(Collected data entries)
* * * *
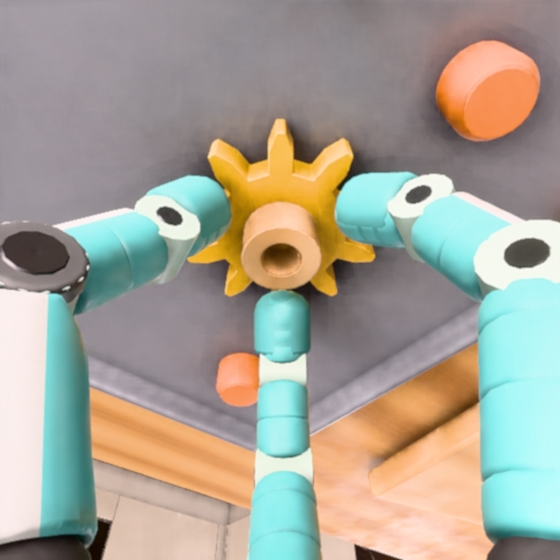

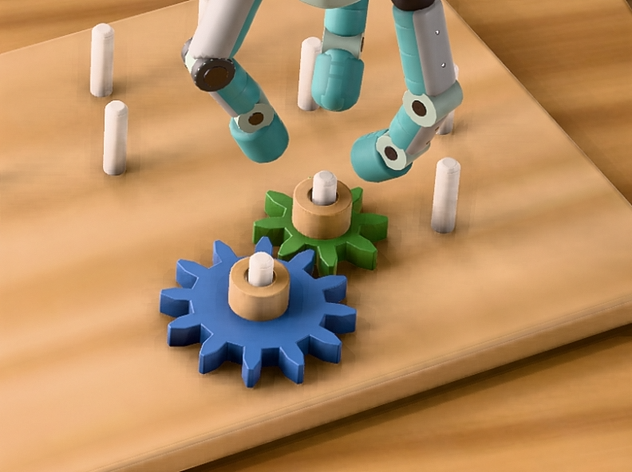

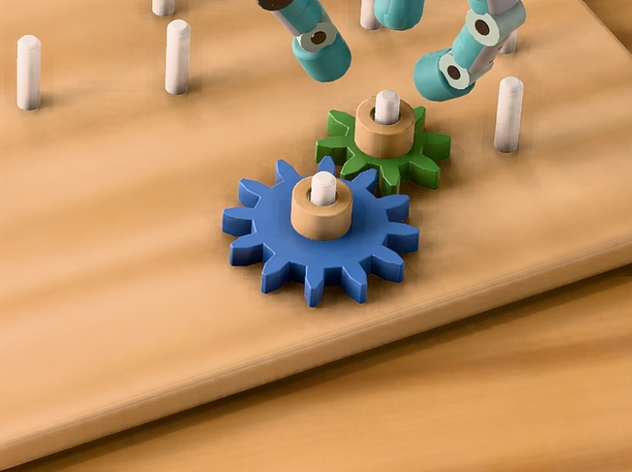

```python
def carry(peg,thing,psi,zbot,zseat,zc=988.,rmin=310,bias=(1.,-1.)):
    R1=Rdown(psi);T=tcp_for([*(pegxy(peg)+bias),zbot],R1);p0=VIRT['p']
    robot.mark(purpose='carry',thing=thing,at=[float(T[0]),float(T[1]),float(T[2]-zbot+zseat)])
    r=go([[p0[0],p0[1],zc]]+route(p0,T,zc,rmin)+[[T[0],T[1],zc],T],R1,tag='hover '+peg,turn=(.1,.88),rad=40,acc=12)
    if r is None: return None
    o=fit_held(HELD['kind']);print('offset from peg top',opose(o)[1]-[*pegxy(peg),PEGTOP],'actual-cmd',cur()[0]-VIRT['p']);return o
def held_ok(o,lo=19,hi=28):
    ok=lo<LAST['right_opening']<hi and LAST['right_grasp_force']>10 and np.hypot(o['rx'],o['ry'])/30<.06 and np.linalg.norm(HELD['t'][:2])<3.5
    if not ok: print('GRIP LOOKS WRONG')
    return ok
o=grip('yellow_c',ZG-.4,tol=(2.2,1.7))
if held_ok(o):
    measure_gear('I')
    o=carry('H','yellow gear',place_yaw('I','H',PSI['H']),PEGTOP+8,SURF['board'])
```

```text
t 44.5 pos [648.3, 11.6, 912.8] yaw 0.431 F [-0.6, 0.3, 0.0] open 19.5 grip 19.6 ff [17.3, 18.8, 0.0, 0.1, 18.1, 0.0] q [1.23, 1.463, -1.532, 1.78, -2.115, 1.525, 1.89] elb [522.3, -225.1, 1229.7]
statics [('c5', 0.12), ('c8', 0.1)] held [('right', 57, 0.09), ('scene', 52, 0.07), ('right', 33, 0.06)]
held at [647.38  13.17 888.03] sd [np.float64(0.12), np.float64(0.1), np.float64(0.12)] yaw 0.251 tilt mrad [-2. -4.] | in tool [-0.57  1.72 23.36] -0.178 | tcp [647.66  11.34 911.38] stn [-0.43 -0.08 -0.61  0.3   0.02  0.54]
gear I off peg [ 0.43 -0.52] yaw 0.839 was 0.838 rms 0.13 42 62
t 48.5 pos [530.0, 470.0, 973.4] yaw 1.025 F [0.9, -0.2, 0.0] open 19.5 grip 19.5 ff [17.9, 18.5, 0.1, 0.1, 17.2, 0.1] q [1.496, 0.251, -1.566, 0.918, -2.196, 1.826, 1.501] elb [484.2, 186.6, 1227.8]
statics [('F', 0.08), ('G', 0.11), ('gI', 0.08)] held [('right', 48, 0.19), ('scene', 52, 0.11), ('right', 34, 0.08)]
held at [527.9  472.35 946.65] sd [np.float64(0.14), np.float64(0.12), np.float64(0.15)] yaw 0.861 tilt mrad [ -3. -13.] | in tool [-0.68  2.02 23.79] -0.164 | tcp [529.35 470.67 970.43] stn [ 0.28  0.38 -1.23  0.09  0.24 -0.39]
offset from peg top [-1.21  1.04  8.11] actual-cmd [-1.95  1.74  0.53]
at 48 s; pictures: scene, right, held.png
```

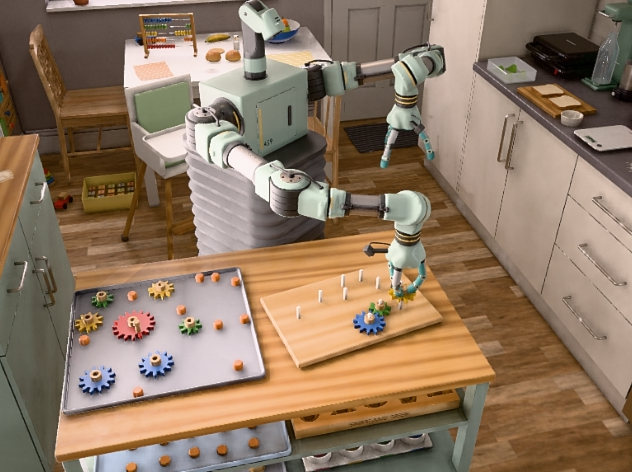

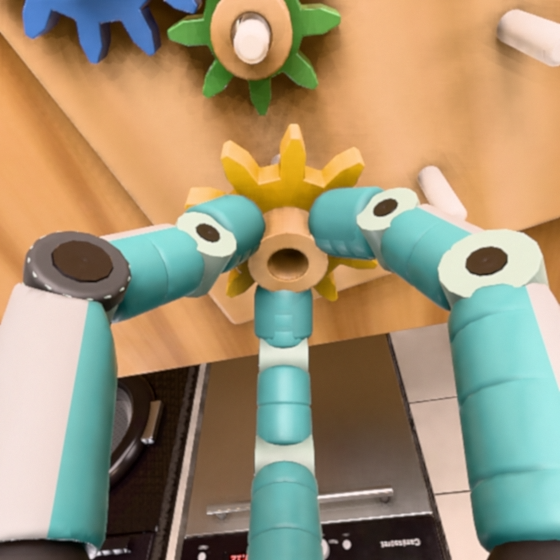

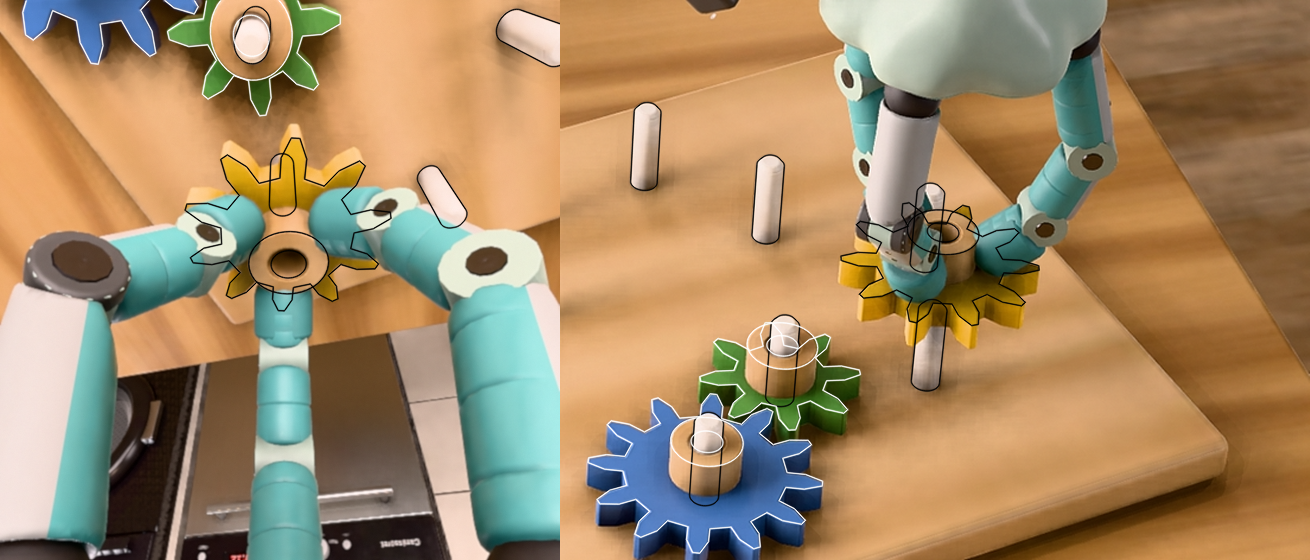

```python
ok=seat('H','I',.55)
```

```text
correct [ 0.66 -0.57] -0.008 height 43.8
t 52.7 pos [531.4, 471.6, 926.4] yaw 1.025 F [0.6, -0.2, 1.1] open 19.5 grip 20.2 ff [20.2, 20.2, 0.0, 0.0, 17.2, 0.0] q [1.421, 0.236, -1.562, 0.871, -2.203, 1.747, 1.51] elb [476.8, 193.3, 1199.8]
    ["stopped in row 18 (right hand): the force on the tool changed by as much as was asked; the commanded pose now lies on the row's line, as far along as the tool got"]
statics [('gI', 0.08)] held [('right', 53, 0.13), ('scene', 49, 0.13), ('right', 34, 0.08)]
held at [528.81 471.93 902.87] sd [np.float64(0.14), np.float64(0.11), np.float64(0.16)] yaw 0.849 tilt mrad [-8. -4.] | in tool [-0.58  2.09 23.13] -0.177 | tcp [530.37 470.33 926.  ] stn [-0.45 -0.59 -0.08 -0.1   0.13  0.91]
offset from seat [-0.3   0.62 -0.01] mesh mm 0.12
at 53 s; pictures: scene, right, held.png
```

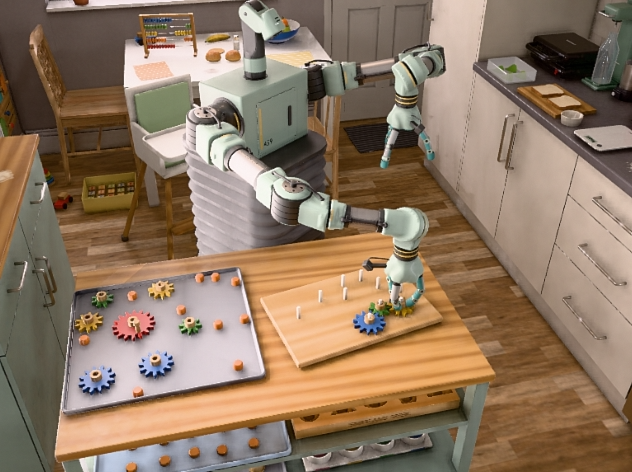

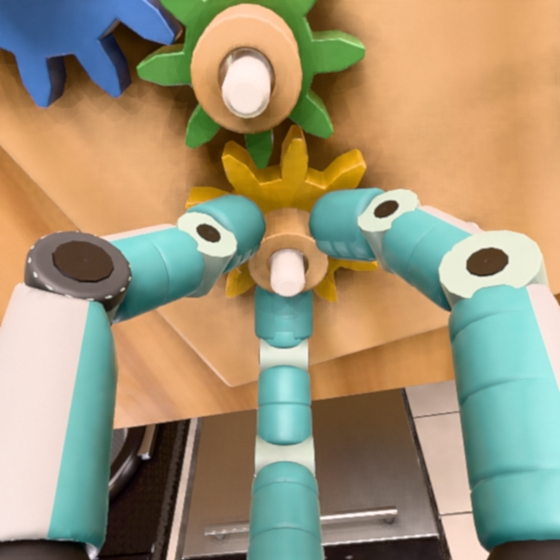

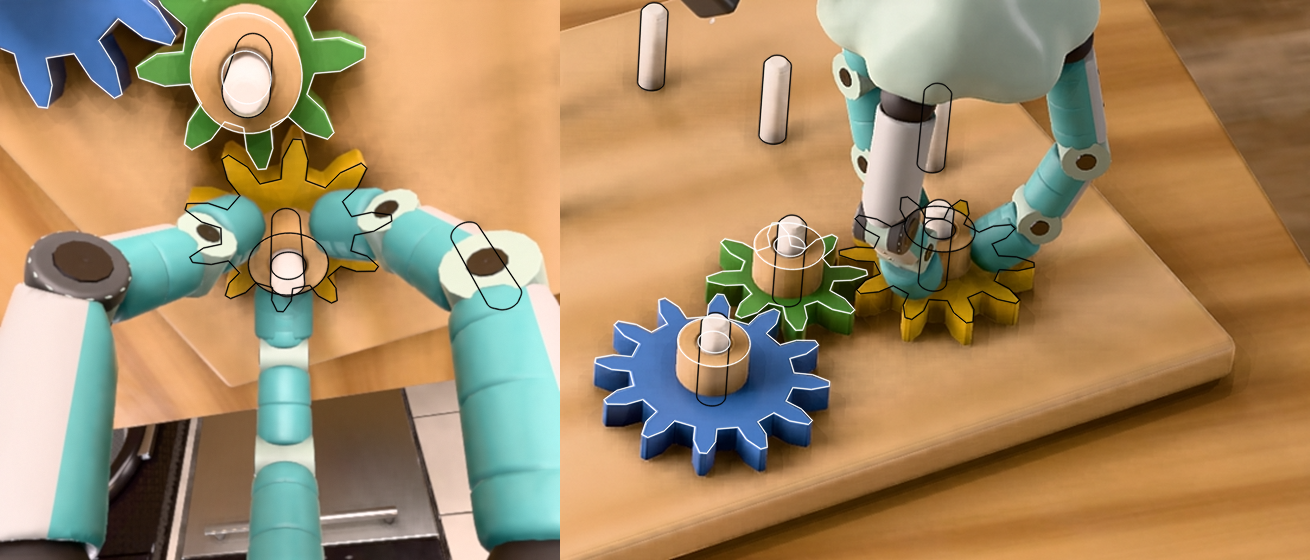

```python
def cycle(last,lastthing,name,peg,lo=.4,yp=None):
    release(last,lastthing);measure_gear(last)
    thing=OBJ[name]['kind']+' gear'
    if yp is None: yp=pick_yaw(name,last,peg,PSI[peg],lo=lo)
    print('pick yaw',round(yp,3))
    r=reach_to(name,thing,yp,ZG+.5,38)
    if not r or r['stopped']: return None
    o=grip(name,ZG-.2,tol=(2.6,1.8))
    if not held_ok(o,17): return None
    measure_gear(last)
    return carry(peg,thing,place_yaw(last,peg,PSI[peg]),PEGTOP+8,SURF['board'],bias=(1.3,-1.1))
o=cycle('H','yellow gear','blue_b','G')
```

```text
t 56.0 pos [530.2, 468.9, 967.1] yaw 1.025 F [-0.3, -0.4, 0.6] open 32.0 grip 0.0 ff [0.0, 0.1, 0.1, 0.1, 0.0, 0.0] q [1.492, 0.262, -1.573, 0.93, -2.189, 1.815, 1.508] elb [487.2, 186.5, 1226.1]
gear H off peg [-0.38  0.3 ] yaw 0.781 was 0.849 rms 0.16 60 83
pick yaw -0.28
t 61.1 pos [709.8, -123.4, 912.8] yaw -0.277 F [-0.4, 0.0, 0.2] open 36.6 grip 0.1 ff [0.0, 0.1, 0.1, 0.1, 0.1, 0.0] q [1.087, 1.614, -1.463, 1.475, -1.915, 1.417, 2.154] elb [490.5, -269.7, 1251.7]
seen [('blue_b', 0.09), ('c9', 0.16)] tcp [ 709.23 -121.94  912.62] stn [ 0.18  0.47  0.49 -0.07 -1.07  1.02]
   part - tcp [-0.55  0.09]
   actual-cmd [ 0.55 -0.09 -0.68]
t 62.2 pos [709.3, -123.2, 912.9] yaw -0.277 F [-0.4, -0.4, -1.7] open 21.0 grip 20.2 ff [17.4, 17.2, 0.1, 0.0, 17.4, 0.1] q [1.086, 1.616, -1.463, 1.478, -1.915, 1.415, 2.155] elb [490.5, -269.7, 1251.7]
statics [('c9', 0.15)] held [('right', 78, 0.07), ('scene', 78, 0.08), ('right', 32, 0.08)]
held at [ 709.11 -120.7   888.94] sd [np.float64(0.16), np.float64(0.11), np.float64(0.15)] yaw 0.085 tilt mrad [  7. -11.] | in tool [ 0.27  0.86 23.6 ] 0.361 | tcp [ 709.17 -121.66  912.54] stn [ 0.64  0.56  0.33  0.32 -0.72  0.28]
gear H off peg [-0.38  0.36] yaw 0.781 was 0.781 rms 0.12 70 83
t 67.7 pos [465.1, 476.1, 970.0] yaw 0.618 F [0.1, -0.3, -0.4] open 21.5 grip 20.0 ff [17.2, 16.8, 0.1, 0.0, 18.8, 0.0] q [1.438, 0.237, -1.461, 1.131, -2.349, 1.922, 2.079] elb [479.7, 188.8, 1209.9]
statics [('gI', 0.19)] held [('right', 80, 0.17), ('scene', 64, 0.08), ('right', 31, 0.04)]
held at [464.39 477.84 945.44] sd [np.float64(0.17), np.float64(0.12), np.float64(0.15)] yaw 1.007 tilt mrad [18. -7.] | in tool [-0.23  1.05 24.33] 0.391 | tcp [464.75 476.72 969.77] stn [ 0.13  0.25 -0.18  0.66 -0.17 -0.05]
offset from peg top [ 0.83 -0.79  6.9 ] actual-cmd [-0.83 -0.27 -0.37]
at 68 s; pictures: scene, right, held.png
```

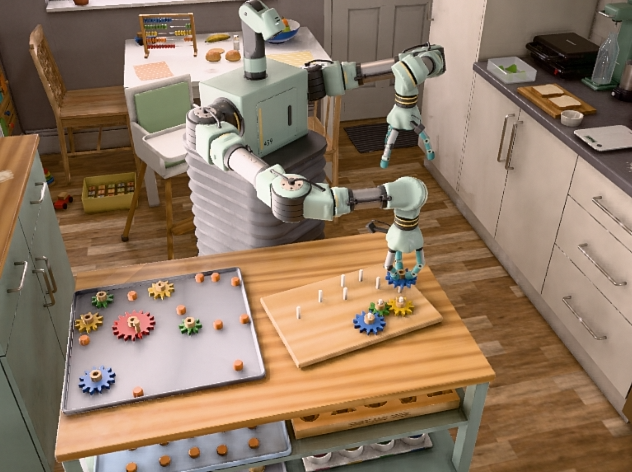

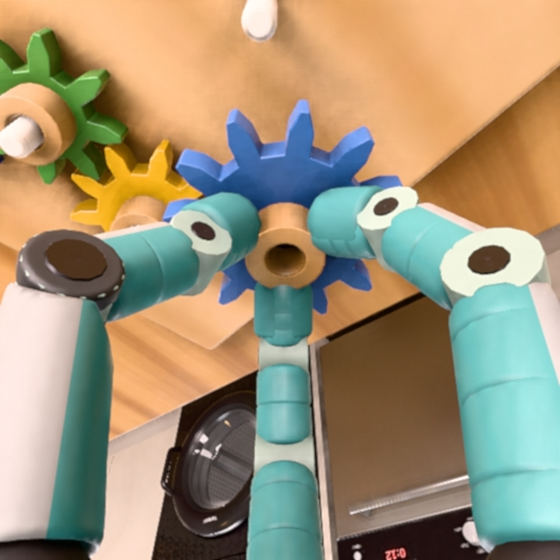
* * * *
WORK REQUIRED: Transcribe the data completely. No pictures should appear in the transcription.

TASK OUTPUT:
```python
def carry(peg,thing,psi,zbot,zseat,zc=988.,rmin=310,bias=(1.,-1.)):
    R1=Rdown(psi);T=tcp_for([*(pegxy(peg)+bias),zbot],R1);p0=VIRT['p']
    robot.mark(purpose='carry',thing=thing,at=[float(T[0]),float(T[1]),float(T[2]-zbot+zseat)])
    r=go([[p0[0],p0[1],zc]]+route(p0,T,zc,rmin)+[[T[0],T[1],zc],T],R1,tag='hover '+peg,turn=(.1,.88),rad=40,acc=12)
    if r is None: return None
    o=fit_held(HELD['kind']);print('offset from peg top',opose(o)[1]-[*pegxy(peg),PEGTOP],'actual-cmd',cur()[0]-VIRT['p']);return o
def held_ok(o,lo=19,hi=28):
    ok=lo<LAST['right_opening']<hi and LAST['right_grasp_force']>10 and np.hypot(o['rx'],o['ry'])/30<.06 and np.linalg.norm(HELD['t'][:2])<3.5
    if not ok: print('GRIP LOOKS WRONG')
    return ok
o=grip('yellow_c',ZG-.4,tol=(2.2,1.7))
if held_ok(o):
    measure_gear('I')
    o=carry('H','yellow gear',place_yaw('I','H',PSI['H']),PEGTOP+8,SURF['board'])
```

```text
t 44.5 pos [648.3, 11.6, 912.8] yaw 0.431 F [-0.6, 0.3, 0.0] open 19.5 grip 19.6 ff [17.3, 18.8, 0.0, 0.1, 18.1, 0.0] q [1.23, 1.463, -1.532, 1.78, -2.115, 1.525, 1.89] elb [522.3, -225.1, 1229.7]
statics [('c5', 0.12), ('c8', 0.1)] held [('right', 57, 0.09), ('scene', 52, 0.07), ('right', 33, 0.06)]
held at [647.38  13.17 888.03] sd [np.float64(0.12), np.float64(0.1), np.float64(0.12)] yaw 0.251 tilt mrad [-2. -4.] | in tool [-0.57  1.72 23.36] -0.178 | tcp [647.66  11.34 911.38] stn [-0.43 -0.08 -0.61  0.3   0.02  0.54]
gear I off peg [ 0.43 -0.52] yaw 0.839 was 0.838 rms 0.13 42 62
t 48.5 pos [530.0, 470.0, 973.4] yaw 1.025 F [0.9, -0.2, 0.0] open 19.5 grip 19.5 ff [17.9, 18.5, 0.1, 0.1, 17.2, 0.1] q [1.496, 0.251, -1.566, 0.918, -2.196, 1.826, 1.501] elb [484.2, 186.6, 1227.8]
statics [('F', 0.08), ('G', 0.11), ('gI', 0.08)] held [('right', 48, 0.19), ('scene', 52, 0.11), ('right', 34, 0.08)]
held at [527.9  472.35 946.65] sd [np.float64(0.14), np.float64(0.12), np.float64(0.15)] yaw 0.861 tilt mrad [ -3. -13.] | in tool [-0.68  2.02 23.79] -0.164 | tcp [529.35 470.67 970.43] stn [ 0.28  0.38 -1.23  0.09  0.24 -0.39]
offset from peg top [-1.21  1.04  8.11] actual-cmd [-1.95  1.74  0.53]
at 48 s; pictures: scene, right, held.png
```




```python
ok=seat('H','I',.55)
```

```text
correct [ 0.66 -0.57] -0.008 height 43.8
t 52.7 pos [531.4, 471.6, 926.4] yaw 1.025 F [0.6, -0.2, 1.1] open 19.5 grip 20.2 ff [20.2, 20.2, 0.0, 0.0, 17.2, 0.0] q [1.421, 0.236, -1.562, 0.871, -2.203, 1.747, 1.51] elb [476.8, 193.3, 1199.8]
    ["stopped in row 18 (right hand): the force on the tool changed by as much as was asked; the commanded pose now lies on the row's line, as far along as the tool got"]
statics [('gI', 0.08)] held [('right', 53, 0.13), ('scene', 49, 0.13), ('right', 34, 0.08)]
held at [528.81 471.93 902.87] sd [np.float64(0.14), np.float64(0.11), np.float64(0.16)] yaw 0.849 tilt mrad [-8. -4.] | in tool [-0.58  2.09 23.13] -0.177 | tcp [530.37 470.33 926.  ] stn [-0.45 -0.59 -0.08 -0.1   0.13  0.91]
offset from seat [-0.3   0.62 -0.01] mesh mm 0.12
at 53 s; pictures: scene, right, held.png
```




```python
def cycle(last,lastthing,name,peg,lo=.4,yp=None):
    release(last,lastthing);measure_gear(last)
    thing=OBJ[name]['kind']+' gear'
    if yp is None: yp=pick_yaw(name,last,peg,PSI[peg],lo=lo)
    print('pick yaw',round(yp,3))
    r=reach_to(name,thing,yp,ZG+.5,38)
    if not r or r['stopped']: return None
    o=grip(name,ZG-.2,tol=(2.6,1.8))
    if not held_ok(o,17): return None
    measure_gear(last)
    return carry(peg,thing,place_yaw(last,peg,PSI[peg]),PEGTOP+8,SURF['board'],bias=(1.3,-1.1))
o=cycle('H','yellow gear','blue_b','G')
```

```text
t 56.0 pos [530.2, 468.9, 967.1] yaw 1.025 F [-0.3, -0.4, 0.6] open 32.0 grip 0.0 ff [0.0, 0.1, 0.1, 0.1, 0.0, 0.0] q [1.492, 0.262, -1.573, 0.93, -2.189, 1.815, 1.508] elb [487.2, 186.5, 1226.1]
gear H off peg [-0.38  0.3 ] yaw 0.781 was 0.849 rms 0.16 60 83
pick yaw -0.28
t 61.1 pos [709.8, -123.4, 912.8] yaw -0.277 F [-0.4, 0.0, 0.2] open 36.6 grip 0.1 ff [0.0, 0.1, 0.1, 0.1, 0.1, 0.0] q [1.087, 1.614, -1.463, 1.475, -1.915, 1.417, 2.154] elb [490.5, -269.7, 1251.7]
seen [('blue_b', 0.09), ('c9', 0.16)] tcp [ 709.23 -121.94  912.62] stn [ 0.18  0.47  0.49 -0.07 -1.07  1.02]
   part - tcp [-0.55  0.09]
   actual-cmd [ 0.55 -0.09 -0.68]
t 62.2 pos [709.3, -123.2, 912.9] yaw -0.277 F [-0.4, -0.4, -1.7] open 21.0 grip 20.2 ff [17.4, 17.2, 0.1, 0.0, 17.4, 0.1] q [1.086, 1.616, -1.463, 1.478, -1.915, 1.415, 2.155] elb [490.5, -269.7, 1251.7]
statics [('c9', 0.15)] held [('right', 78, 0.07), ('scene', 78, 0.08), ('right', 32, 0.08)]
held at [ 709.11 -120.7   888.94] sd [np.float64(0.16), np.float64(0.11), np.float64(0.15)] yaw 0.085 tilt mrad [  7. -11.] | in tool [ 0.27  0.86 23.6 ] 0.361 | tcp [ 709.17 -121.66  912.54] stn [ 0.64  0.56  0.33  0.32 -0.72  0.28]
gear H off peg [-0.38  0.36] yaw 0.781 was 0.781 rms 0.12 70 83
t 67.7 pos [465.1, 476.1, 970.0] yaw 0.618 F [0.1, -0.3, -0.4] open 21.5 grip 20.0 ff [17.2, 16.8, 0.1, 0.0, 18.8, 0.0] q [1.438, 0.237, -1.461, 1.131, -2.349, 1.922, 2.079] elb [479.7, 188.8, 1209.9]
statics [('gI', 0.19)] held [('right', 80, 0.17), ('scene', 64, 0.08), ('right', 31, 0.04)]
held at [464.39 477.84 945.44] sd [np.float64(0.17), np.float64(0.12), np.float64(0.15)] yaw 1.007 tilt mrad [18. -7.] | in tool [-0.23  1.05 24.33] 0.391 | tcp [464.75 476.72 969.77] stn [ 0.13  0.25 -0.18  0.66 -0.17 -0.05]
offset from peg top [ 0.83 -0.79  6.9 ] actual-cmd [-0.83 -0.27 -0.37]
at 68 s; pictures: scene, right, held.png
```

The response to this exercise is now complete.